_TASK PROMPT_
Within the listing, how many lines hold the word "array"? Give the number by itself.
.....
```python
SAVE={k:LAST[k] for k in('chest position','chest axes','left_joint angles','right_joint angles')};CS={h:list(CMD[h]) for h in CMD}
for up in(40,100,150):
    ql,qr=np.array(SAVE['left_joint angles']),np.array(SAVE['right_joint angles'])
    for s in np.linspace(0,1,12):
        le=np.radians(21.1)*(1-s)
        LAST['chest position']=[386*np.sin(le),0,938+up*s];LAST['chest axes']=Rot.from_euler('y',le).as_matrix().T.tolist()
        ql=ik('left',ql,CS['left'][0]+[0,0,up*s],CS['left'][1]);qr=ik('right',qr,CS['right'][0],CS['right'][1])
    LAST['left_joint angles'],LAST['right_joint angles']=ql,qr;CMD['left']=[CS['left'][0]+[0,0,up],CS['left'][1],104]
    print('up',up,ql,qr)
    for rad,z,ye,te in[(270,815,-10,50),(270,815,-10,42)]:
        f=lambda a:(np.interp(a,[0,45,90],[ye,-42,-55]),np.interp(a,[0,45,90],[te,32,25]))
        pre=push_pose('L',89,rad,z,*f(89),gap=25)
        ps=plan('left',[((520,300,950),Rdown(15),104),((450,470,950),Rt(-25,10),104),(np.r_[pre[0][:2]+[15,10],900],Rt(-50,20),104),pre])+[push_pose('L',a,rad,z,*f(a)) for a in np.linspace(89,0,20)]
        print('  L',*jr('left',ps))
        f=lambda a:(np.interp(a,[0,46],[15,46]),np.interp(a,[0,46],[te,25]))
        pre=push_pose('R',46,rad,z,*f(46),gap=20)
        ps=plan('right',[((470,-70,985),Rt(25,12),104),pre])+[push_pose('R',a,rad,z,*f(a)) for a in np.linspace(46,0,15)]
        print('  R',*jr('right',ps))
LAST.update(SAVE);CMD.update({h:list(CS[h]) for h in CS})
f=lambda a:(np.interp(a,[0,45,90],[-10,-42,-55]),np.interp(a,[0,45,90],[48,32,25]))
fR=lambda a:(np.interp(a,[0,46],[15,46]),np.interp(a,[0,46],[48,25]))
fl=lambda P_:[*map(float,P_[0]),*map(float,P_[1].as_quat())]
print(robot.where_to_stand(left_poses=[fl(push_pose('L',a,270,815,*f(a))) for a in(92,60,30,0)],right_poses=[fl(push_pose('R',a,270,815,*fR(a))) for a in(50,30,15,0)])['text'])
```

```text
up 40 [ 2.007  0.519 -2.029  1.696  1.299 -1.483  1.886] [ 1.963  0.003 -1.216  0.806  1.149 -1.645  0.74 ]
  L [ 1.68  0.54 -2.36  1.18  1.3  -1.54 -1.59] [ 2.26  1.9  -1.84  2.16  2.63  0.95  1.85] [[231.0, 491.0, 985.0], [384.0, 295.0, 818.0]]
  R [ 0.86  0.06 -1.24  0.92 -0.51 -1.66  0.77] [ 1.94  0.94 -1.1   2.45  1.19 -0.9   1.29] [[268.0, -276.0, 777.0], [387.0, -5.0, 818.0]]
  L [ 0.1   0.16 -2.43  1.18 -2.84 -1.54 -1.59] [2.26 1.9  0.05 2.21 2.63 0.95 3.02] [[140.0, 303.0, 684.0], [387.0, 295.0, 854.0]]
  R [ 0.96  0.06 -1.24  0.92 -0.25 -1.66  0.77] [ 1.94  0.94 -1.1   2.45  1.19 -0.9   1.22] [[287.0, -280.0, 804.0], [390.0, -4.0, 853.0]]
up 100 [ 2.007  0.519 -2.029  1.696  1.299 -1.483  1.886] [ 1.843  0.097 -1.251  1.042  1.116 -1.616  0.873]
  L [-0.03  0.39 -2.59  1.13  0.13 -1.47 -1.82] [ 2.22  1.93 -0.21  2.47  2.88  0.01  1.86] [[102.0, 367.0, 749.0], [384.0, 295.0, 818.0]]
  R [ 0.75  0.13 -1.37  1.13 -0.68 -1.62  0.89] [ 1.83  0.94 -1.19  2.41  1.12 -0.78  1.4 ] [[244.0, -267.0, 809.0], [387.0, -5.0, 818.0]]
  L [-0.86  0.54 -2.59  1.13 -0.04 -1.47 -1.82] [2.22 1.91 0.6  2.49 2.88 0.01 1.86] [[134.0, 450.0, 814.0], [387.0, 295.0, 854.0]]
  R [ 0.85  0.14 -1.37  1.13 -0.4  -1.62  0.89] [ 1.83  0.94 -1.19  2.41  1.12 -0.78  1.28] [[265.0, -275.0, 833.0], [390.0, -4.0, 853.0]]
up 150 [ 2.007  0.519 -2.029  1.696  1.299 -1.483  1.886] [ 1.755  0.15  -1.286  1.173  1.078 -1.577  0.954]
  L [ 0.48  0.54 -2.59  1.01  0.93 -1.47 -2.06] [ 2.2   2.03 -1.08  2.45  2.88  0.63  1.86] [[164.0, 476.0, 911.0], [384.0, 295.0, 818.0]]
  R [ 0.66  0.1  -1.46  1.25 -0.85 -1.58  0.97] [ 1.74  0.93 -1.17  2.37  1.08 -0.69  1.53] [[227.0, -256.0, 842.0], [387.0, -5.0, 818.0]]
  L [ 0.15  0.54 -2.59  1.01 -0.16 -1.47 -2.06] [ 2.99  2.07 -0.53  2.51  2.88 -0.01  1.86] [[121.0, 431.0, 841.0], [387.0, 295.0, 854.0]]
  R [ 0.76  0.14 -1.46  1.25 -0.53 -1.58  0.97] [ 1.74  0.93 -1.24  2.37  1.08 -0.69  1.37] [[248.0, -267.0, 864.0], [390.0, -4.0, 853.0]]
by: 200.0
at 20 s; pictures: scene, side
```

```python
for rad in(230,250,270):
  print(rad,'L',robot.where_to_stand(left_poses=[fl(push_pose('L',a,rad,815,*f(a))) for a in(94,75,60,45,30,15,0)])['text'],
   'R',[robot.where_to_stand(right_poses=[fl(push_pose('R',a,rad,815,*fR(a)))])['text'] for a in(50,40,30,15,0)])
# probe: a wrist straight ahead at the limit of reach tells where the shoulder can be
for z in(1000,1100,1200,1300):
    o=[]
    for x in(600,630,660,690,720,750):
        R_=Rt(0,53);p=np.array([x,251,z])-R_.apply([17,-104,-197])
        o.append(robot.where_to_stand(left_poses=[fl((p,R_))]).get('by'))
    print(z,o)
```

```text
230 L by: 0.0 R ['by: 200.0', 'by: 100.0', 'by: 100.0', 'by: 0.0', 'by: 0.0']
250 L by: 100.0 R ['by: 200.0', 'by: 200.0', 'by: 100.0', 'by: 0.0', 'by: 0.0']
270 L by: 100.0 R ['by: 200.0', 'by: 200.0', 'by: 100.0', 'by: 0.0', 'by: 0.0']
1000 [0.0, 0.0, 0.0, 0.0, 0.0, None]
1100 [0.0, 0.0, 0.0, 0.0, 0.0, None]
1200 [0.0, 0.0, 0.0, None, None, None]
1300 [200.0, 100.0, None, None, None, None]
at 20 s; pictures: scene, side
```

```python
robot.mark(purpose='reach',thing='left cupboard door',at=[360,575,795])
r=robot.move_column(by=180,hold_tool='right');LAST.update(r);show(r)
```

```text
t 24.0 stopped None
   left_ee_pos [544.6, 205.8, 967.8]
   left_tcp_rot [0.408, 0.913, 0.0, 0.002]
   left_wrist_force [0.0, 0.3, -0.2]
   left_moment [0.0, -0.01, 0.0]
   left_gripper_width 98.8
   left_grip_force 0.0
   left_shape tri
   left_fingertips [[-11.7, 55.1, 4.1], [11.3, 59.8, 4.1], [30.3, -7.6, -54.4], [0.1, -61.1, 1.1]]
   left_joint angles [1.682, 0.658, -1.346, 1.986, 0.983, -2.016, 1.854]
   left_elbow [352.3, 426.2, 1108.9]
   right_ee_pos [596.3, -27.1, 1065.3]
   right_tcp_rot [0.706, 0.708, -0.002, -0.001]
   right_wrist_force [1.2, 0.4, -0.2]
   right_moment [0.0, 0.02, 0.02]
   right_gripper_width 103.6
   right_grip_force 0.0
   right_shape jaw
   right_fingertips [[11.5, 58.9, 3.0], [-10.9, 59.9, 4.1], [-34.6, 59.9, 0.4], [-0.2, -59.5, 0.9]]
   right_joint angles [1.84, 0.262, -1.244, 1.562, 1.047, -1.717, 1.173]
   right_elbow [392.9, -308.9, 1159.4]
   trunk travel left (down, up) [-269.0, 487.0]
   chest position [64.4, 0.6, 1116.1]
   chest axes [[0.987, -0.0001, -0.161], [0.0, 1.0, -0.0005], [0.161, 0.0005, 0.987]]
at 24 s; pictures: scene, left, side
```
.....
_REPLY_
2